Приказ директора охладило пыл главы надзирателей. Он с трудом совладел собой, потом переключил оружие с патронов разрывного действия на капсулы сильнодействующего снотворного, после чего выпустил пол обоймы в журналиста. Алексей почувствовал боль, но через секунду она исчезла – наркотик действовал настолько быстро, что вместе с болью ушло и сознание. Воронович тоже свалился на пол, причем прямо на повергнутых им же охранников. Человек-рептилия хотел было броситься к нему, но один из спецназовцев пнул его, и тот отлетел обратно в толпу.

Злясь, что шеф не позволил расправиться с этим негодяем, капитан встал, и ему помог в этом один из его подчиненных. На лицах многих, кстати, было выражение восхищения: им впервые попался достойный противник, и пока мало кто знал, что это не просто журналист, а ветеран многих войн и боевых операций.

- Быстро всех разогнать по камерам! – приказал Закир Исаев, буравя с экрана монитора присутствующих в помещении заключенных и надзирателей. – Вороновича – в его «номер». А ты, Нодир, ступай ко мне. Поживее, скотина!

Экран потух. Покрикивая на заключенных, спецназовцы стали выгонять их с помещения. Многим достались подзатыльники и пинки, однако это не могло сбить в них волну изумления и удовлетворения от увиденного. Все были поражены, как один из них легко справился с двенадцатью физически крепкими мужчинами. Тихо шепчась между собой, они последовали под наблюдением своих бригадиров и других охранников в свои камеры. Ахмедов с сотоварищами подняли по указу Файзуллазаде журналиста и понесли в сектор «Ц» - место своей тюремной «прописки».

Капитан, охая, поплелся в другой конец корабля. Челюсть ныла, не доставало трех зубов. Он понимал, что разговор с шефом будет не простым. Тот не простит ему этой ошибки. И действительно, Исаев горел от злости. Едва Ахмаджанов зашел в кабинет, как директор влепил ему оплеуху.

- Ишак! Ты чуть не сорвал мне дело! Я же предупреждал тебя: не трогать его! На этот счет я специально говорил тебе!

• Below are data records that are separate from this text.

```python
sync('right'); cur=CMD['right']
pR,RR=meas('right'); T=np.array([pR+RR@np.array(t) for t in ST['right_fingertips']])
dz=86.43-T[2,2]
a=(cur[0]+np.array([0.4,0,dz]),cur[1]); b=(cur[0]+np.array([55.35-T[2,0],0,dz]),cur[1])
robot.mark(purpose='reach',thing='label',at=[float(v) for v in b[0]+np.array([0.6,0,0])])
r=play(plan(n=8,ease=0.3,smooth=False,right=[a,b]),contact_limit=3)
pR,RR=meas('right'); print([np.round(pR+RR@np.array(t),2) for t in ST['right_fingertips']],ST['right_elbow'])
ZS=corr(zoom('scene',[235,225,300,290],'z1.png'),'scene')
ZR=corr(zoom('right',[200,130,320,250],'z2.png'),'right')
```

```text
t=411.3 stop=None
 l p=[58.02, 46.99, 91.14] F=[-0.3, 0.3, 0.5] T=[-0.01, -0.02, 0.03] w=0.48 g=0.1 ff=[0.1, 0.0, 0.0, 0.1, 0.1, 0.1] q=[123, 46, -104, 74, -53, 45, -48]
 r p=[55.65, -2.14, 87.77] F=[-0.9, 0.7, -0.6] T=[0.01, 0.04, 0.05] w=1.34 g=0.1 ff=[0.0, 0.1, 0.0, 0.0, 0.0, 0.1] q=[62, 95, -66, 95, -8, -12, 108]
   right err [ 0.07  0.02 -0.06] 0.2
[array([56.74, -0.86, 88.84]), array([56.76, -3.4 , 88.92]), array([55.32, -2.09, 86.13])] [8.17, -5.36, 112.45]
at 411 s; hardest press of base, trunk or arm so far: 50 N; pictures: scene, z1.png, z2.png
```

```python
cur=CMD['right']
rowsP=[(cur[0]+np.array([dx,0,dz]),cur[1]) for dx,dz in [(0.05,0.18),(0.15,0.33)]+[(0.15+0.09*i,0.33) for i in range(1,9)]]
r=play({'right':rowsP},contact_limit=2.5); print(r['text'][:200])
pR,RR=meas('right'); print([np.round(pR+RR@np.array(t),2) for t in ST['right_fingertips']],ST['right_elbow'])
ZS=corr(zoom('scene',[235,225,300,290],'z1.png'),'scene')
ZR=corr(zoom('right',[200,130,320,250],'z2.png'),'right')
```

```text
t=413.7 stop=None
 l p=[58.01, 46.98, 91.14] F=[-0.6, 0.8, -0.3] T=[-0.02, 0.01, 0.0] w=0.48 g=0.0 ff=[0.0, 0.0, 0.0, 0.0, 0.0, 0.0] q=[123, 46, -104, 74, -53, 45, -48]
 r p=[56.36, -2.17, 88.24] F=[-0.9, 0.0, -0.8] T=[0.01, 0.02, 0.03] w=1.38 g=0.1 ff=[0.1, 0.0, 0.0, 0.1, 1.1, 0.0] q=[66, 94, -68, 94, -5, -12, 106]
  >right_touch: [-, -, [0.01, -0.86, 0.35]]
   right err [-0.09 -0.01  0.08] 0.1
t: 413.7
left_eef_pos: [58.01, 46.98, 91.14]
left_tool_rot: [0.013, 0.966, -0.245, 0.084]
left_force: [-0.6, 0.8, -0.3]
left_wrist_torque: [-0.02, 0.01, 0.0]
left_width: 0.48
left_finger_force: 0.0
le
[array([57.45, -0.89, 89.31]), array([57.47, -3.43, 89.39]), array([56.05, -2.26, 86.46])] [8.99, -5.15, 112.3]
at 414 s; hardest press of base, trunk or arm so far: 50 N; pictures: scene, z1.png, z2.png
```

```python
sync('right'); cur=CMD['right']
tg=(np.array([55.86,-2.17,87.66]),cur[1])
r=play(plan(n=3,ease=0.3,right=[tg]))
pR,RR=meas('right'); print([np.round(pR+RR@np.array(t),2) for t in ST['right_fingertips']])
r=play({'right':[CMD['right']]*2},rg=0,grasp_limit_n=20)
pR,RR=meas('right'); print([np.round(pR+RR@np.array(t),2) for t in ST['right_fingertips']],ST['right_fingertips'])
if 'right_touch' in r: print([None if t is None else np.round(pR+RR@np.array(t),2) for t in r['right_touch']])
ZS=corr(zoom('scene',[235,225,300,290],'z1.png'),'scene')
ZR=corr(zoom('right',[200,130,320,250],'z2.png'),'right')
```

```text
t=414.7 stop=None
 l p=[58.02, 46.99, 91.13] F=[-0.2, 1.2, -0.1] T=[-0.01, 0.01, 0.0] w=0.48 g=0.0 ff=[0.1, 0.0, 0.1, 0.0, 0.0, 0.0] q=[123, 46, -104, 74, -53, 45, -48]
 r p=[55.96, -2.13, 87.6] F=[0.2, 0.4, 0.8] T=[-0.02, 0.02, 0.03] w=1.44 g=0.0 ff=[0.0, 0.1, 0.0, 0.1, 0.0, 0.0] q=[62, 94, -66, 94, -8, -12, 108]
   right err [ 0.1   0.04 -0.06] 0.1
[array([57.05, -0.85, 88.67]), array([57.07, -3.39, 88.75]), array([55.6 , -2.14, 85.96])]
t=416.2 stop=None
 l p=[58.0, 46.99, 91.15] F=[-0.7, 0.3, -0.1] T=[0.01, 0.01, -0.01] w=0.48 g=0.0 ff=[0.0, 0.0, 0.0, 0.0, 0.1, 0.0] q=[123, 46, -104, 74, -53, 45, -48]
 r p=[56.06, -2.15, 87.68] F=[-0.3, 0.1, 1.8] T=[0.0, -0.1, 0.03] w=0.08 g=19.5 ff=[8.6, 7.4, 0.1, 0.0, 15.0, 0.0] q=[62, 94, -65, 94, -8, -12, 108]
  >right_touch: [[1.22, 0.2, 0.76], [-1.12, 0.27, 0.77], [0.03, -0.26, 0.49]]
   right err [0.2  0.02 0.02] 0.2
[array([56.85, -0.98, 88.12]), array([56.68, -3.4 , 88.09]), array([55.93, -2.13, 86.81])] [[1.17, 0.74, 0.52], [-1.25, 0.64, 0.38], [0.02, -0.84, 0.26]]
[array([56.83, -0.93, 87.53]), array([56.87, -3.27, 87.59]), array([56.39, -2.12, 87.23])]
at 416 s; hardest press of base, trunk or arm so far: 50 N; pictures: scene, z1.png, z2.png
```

- Он оборзел, Закир-ака! Он настраивал заключенных на бунт! – пытался отвертеться капитан. – Я обязан был остановить его! Это не просто журналюга – настоящий зверь!

Исаев не поверил ему:

- На бунт? Тогда на хрен ты мне, идиот, нужен, если боишься бунта?! Ты должен радоваться бунтам, потому что они помогают поддерживать охранникам свои навыки и набирать опыт! Они должны быть убийцами и палачами, а не чревоугодниками и лентяями! Мне нужно держать в страхе всю тюрьму! А для этого иногда полезно провоцировать заключенных к неповиновению, чтобы потом отработать мастерство кровавого подавления! Блин, придется мне учить вас этому! Олухи безмозглые!

- Так я это и делаю, акамилло! Я убью всех, кто захочет поднять бунт.

Тут Исаев стал немного остывать. Слегка придерживаясь бока – места, где была проведена недавно операция по трансплантации органа, - он подошел к бару, достал виски и разлил в два стакана. Одну взял сам, другую протянул капитану, который принял это с особой благодарностью.

- Говоришь, Воронович – зверь? – уже спокойным голосом спросил он, щелкая пальцами. Капитан проглотил всю жидкость и поставил стакан на стол. После чего, трогая челюсть рукой, кивнул:

- Да, акамилло. Не скрою, я хотел бы иметь такого бойца! Он раскидал моих охранников как мячики! Драться он умеет...

- А ты, идиот, не знал, что он – из десантно-штурмовой бригады, участник африканской кампании? Награжден двумя орденами и одной медалью?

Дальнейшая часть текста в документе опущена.